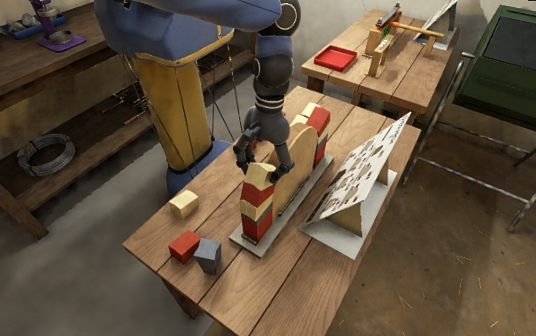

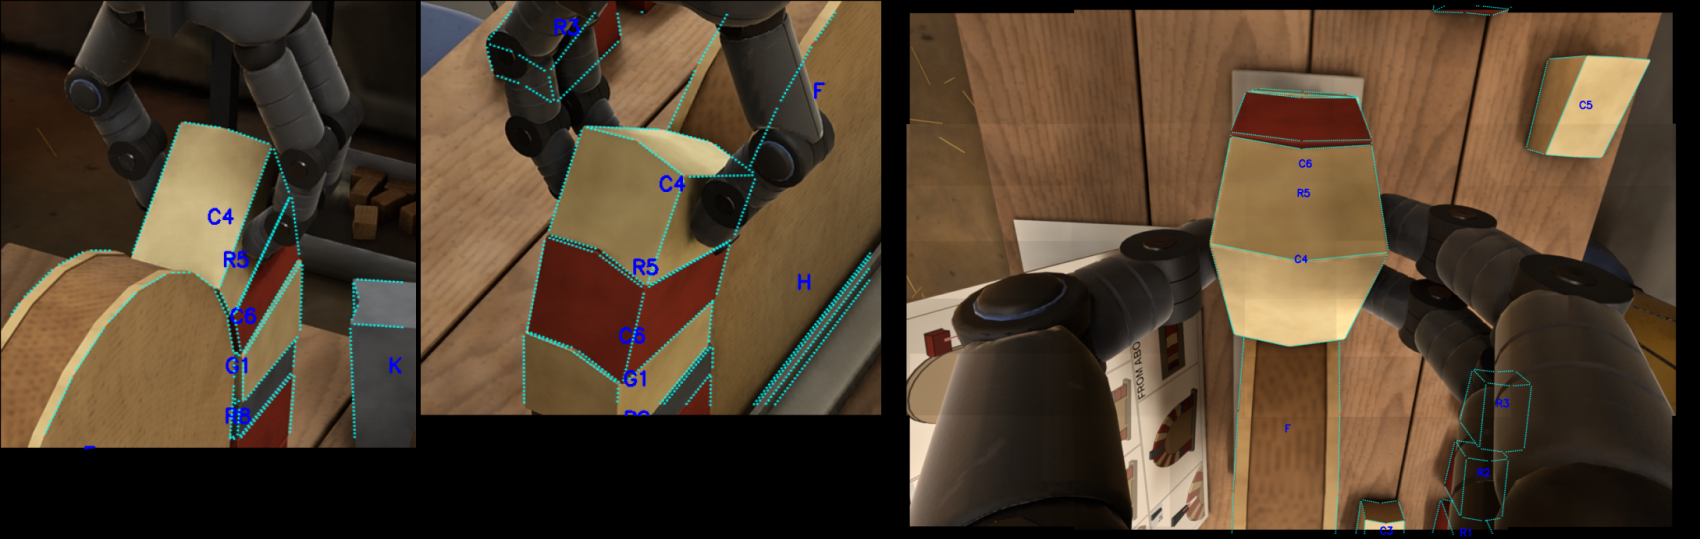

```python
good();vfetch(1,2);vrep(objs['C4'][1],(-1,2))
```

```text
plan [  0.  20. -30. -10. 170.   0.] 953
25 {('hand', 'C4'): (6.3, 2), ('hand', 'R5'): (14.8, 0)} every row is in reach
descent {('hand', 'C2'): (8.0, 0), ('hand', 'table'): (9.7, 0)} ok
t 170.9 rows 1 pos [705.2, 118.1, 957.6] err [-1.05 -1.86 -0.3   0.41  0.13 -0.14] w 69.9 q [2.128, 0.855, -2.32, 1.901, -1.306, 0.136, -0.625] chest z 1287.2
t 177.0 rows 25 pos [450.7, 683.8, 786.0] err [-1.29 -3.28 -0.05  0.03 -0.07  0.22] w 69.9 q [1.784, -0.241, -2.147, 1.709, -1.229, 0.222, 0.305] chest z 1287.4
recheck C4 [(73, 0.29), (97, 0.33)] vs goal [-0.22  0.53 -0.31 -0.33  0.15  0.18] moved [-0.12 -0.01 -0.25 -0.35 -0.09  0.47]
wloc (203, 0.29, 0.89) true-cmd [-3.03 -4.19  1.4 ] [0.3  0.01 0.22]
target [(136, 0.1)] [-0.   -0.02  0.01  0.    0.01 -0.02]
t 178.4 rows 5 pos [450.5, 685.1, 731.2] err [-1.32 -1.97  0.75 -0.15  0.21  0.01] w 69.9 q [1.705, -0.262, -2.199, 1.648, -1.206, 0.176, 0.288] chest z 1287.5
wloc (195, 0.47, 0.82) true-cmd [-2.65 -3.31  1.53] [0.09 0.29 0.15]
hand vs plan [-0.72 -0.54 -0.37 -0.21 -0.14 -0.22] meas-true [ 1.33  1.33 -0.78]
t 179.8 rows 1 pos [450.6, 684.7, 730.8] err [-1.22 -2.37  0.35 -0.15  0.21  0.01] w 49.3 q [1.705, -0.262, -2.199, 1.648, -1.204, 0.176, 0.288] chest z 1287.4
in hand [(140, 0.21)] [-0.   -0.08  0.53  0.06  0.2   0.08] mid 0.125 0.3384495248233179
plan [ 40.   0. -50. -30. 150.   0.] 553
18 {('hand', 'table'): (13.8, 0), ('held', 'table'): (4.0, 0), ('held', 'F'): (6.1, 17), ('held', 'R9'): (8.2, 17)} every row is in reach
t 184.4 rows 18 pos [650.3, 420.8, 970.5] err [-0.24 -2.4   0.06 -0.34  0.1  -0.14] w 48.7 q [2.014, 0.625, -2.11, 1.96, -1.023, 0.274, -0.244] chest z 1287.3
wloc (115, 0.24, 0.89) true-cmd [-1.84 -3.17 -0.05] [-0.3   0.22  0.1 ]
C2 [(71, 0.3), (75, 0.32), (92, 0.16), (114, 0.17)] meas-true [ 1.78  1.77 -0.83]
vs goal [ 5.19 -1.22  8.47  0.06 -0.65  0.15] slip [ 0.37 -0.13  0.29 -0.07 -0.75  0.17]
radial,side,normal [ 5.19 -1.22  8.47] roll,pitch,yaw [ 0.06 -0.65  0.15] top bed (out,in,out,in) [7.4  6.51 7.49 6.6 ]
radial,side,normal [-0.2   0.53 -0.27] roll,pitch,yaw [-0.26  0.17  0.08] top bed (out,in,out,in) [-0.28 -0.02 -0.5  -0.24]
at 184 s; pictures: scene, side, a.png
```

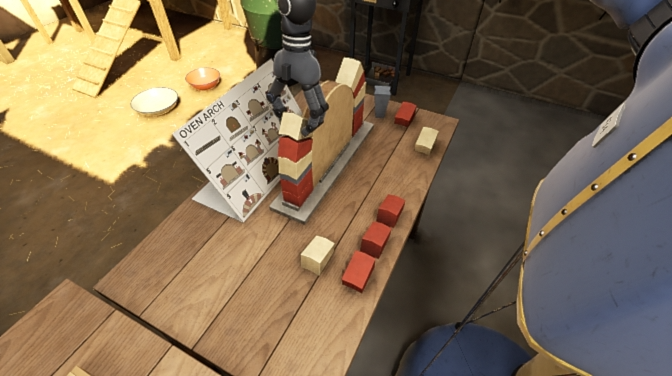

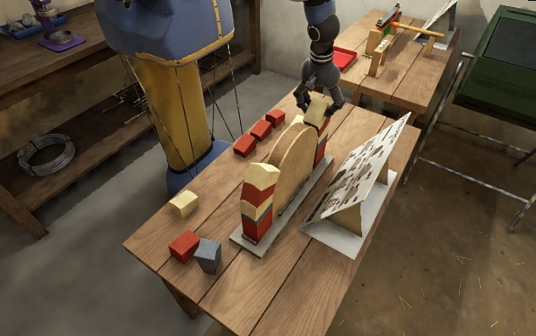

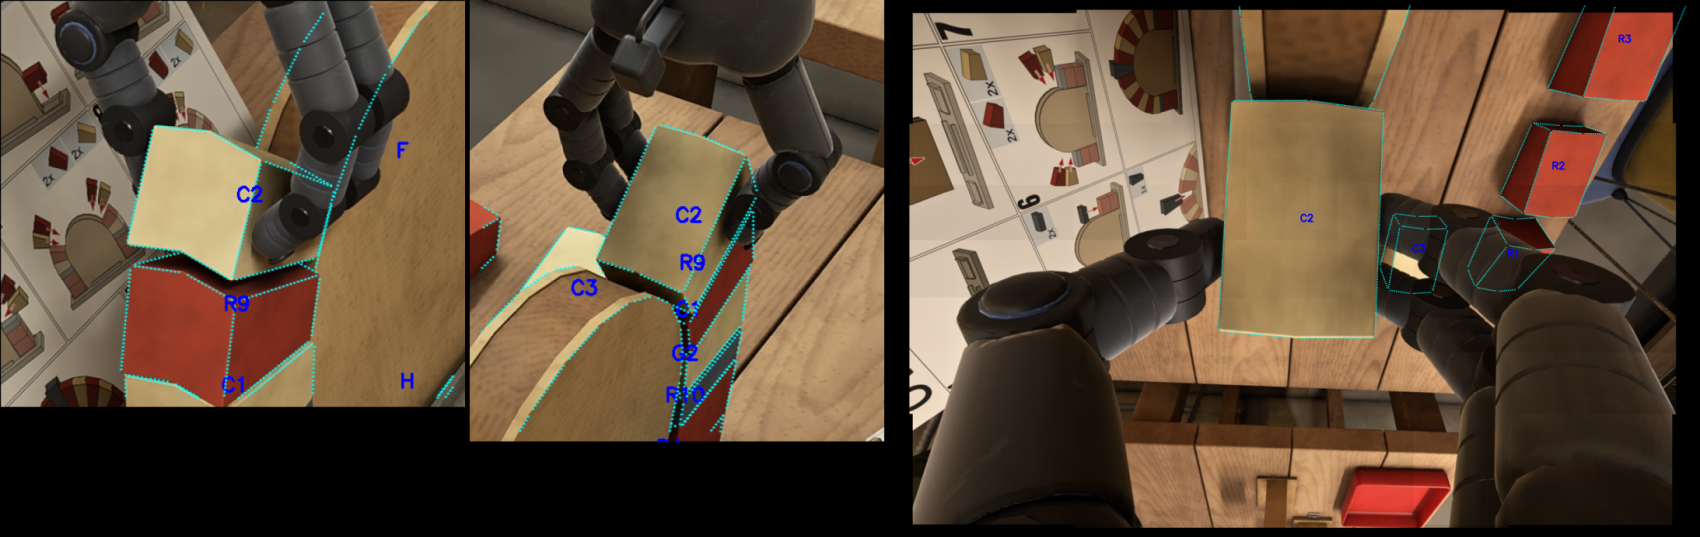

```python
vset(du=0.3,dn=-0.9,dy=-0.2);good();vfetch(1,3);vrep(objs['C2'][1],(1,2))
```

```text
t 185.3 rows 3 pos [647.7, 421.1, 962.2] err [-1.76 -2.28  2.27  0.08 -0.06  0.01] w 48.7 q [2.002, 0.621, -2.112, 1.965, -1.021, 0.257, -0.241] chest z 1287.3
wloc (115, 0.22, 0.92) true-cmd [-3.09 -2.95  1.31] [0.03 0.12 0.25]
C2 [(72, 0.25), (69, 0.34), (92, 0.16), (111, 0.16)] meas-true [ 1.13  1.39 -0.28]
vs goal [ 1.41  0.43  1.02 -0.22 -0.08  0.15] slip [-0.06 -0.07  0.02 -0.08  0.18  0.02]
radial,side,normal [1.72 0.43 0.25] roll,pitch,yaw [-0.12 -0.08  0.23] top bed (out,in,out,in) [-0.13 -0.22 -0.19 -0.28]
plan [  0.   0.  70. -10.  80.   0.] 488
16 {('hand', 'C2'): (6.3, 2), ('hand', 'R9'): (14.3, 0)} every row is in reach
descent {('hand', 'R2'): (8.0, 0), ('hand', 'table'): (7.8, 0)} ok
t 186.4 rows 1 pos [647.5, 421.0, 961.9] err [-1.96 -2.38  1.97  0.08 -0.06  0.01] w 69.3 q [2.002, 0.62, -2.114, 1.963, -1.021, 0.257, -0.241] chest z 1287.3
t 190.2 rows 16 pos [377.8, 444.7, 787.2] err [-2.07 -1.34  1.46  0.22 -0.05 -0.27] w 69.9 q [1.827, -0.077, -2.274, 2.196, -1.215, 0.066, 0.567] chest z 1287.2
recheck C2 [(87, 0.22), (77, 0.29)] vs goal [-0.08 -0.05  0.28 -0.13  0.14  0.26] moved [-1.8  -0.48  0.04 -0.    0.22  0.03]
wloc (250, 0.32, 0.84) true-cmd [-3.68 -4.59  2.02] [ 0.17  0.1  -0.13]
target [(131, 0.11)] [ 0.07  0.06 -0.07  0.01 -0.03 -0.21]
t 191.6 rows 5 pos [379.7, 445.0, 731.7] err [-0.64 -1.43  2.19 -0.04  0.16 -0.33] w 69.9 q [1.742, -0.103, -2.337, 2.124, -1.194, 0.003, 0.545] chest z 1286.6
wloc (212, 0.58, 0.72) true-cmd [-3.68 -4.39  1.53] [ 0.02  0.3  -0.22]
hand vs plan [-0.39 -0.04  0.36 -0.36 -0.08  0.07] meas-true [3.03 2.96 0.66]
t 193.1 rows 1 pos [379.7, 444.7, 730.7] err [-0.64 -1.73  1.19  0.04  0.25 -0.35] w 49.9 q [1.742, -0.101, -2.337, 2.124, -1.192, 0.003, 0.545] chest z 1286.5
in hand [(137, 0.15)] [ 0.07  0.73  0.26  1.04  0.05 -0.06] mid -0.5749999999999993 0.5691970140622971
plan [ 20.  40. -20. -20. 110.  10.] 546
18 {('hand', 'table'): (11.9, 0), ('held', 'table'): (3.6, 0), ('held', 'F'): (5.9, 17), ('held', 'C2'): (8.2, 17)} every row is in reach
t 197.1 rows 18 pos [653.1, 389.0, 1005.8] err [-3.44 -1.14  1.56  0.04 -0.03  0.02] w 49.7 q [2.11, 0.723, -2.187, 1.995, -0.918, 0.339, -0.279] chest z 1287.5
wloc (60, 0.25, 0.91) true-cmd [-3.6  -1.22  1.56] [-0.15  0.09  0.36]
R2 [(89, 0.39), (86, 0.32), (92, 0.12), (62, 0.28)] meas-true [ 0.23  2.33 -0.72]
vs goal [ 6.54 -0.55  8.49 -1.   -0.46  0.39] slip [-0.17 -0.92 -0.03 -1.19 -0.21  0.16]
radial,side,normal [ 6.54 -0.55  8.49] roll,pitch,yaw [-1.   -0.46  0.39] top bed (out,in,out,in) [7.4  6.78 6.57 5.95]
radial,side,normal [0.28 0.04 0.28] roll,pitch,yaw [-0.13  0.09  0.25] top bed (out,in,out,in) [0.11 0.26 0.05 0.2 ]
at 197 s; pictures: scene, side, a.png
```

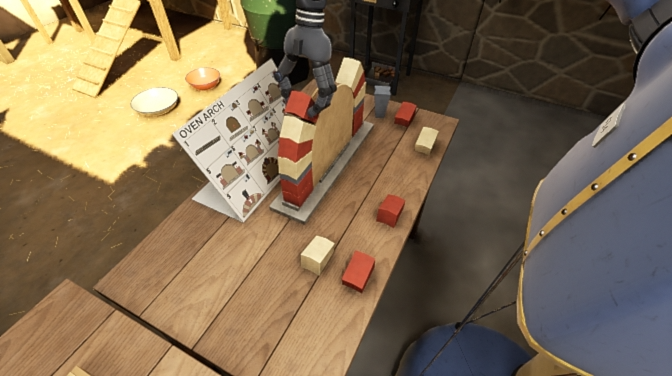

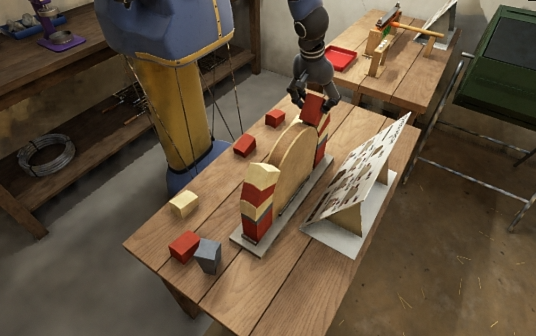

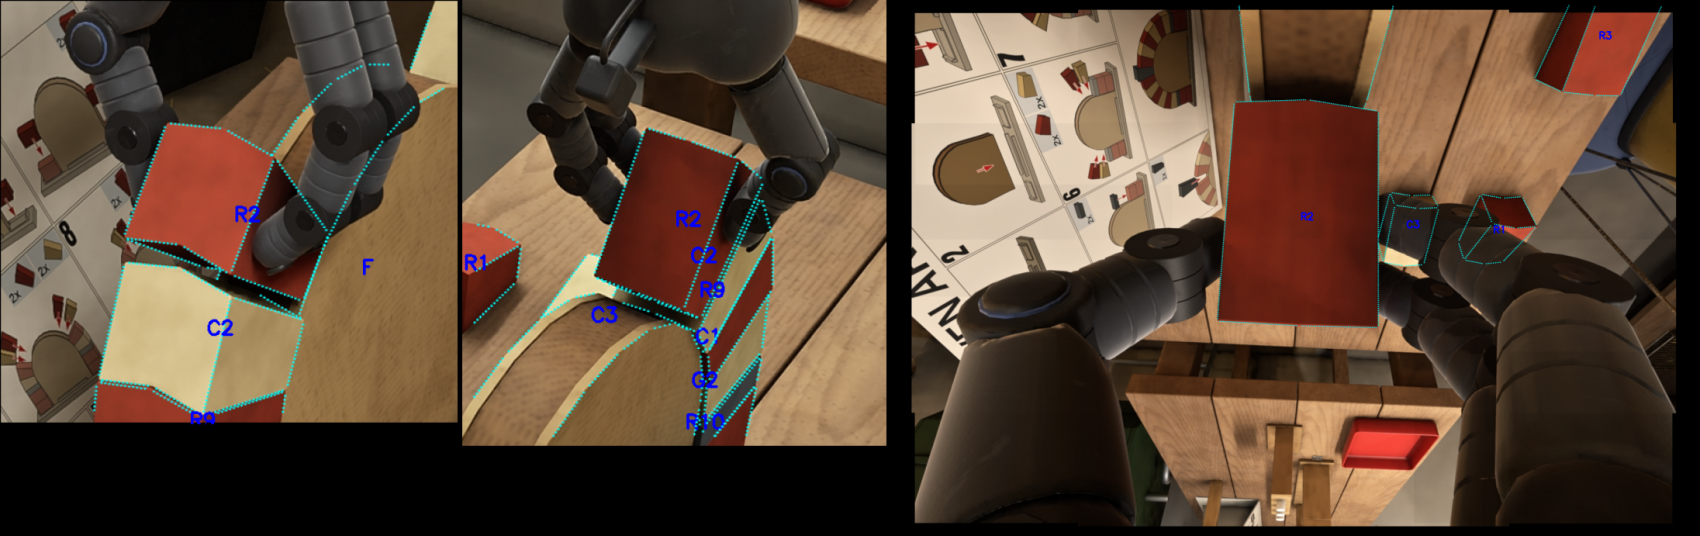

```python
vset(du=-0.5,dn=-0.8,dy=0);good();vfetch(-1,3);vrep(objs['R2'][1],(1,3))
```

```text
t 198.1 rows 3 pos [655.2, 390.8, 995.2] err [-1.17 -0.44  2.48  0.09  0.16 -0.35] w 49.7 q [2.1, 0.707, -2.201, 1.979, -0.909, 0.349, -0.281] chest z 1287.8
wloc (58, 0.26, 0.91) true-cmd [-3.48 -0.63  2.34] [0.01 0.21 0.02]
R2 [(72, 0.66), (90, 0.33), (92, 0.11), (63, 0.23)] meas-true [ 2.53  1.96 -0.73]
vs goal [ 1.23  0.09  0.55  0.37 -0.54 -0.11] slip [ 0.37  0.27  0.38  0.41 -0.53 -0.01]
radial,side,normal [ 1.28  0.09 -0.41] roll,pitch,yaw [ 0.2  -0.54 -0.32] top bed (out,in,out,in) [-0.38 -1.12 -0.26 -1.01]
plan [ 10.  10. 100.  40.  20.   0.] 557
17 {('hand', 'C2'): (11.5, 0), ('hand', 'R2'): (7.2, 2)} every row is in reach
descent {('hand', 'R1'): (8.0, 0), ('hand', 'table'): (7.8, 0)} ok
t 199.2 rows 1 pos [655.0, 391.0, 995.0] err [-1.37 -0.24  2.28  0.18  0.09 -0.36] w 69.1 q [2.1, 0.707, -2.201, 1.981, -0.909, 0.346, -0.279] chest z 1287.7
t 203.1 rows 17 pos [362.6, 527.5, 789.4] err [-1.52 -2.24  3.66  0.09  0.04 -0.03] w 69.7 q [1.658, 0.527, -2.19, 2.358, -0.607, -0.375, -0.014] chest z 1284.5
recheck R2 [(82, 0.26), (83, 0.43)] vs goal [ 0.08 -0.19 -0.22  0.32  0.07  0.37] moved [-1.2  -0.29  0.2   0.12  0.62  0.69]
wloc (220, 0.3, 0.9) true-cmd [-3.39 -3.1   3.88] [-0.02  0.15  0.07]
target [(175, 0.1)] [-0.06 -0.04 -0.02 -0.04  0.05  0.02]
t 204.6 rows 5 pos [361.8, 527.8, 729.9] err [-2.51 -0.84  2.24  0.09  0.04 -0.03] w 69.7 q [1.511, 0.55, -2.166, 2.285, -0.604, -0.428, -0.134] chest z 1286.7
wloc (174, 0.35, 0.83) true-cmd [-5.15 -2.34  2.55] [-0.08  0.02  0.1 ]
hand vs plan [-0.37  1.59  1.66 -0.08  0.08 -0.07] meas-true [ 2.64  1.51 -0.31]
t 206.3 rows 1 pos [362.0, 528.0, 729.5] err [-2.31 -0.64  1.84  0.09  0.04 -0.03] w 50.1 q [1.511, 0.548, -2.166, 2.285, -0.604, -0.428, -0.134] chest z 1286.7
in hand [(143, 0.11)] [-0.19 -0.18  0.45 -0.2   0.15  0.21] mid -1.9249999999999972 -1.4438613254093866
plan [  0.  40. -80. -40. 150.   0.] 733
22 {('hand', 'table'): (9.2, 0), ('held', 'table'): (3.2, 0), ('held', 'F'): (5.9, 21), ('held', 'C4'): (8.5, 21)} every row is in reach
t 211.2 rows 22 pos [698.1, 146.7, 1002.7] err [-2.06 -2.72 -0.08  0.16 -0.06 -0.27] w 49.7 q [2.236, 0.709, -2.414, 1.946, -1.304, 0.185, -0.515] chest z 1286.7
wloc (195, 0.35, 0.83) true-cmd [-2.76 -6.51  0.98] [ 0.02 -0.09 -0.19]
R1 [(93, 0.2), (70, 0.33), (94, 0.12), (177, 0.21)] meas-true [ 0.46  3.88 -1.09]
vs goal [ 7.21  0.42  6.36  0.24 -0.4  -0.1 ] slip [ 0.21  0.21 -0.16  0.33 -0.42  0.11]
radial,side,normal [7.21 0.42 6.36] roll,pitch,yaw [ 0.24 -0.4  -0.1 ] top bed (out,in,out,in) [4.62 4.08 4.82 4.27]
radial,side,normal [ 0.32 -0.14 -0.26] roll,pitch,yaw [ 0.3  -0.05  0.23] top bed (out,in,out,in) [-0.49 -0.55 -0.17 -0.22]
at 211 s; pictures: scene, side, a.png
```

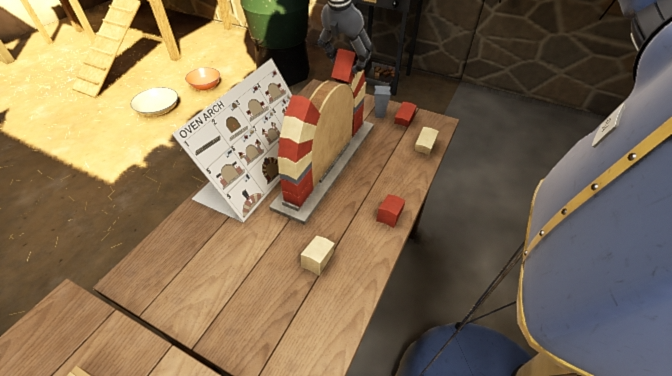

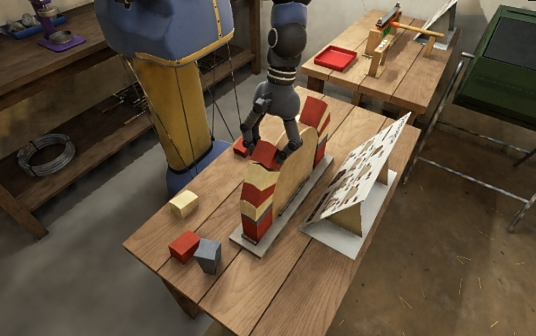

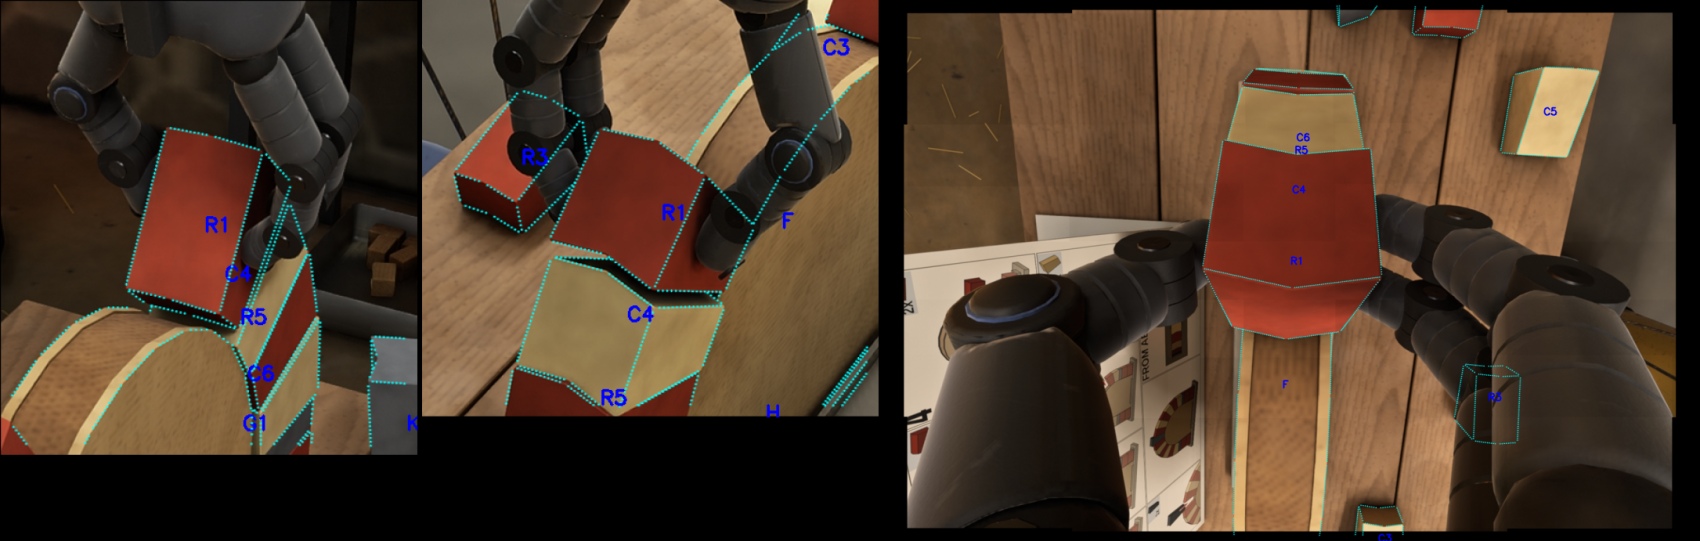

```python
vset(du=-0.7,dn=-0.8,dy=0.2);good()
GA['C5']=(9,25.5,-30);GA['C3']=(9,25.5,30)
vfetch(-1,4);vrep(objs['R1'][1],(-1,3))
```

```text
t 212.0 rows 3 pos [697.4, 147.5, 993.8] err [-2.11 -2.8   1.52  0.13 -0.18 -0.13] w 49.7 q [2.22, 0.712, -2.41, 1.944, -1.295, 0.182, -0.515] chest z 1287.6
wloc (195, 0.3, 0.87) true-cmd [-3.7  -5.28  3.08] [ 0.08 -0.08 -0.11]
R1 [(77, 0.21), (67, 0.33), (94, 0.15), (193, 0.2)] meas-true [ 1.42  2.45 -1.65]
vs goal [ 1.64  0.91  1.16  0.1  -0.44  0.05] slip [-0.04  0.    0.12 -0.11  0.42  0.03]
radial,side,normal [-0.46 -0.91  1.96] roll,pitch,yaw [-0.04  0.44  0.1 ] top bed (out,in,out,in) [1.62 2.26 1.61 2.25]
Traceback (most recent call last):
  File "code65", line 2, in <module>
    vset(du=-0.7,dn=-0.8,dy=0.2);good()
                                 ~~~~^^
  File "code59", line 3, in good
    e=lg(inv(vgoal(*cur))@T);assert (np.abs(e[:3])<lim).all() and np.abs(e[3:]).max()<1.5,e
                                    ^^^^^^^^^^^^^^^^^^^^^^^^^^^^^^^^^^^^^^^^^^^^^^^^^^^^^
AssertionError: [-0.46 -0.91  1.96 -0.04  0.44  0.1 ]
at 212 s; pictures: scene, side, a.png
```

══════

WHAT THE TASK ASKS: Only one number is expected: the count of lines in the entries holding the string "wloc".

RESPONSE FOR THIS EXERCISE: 12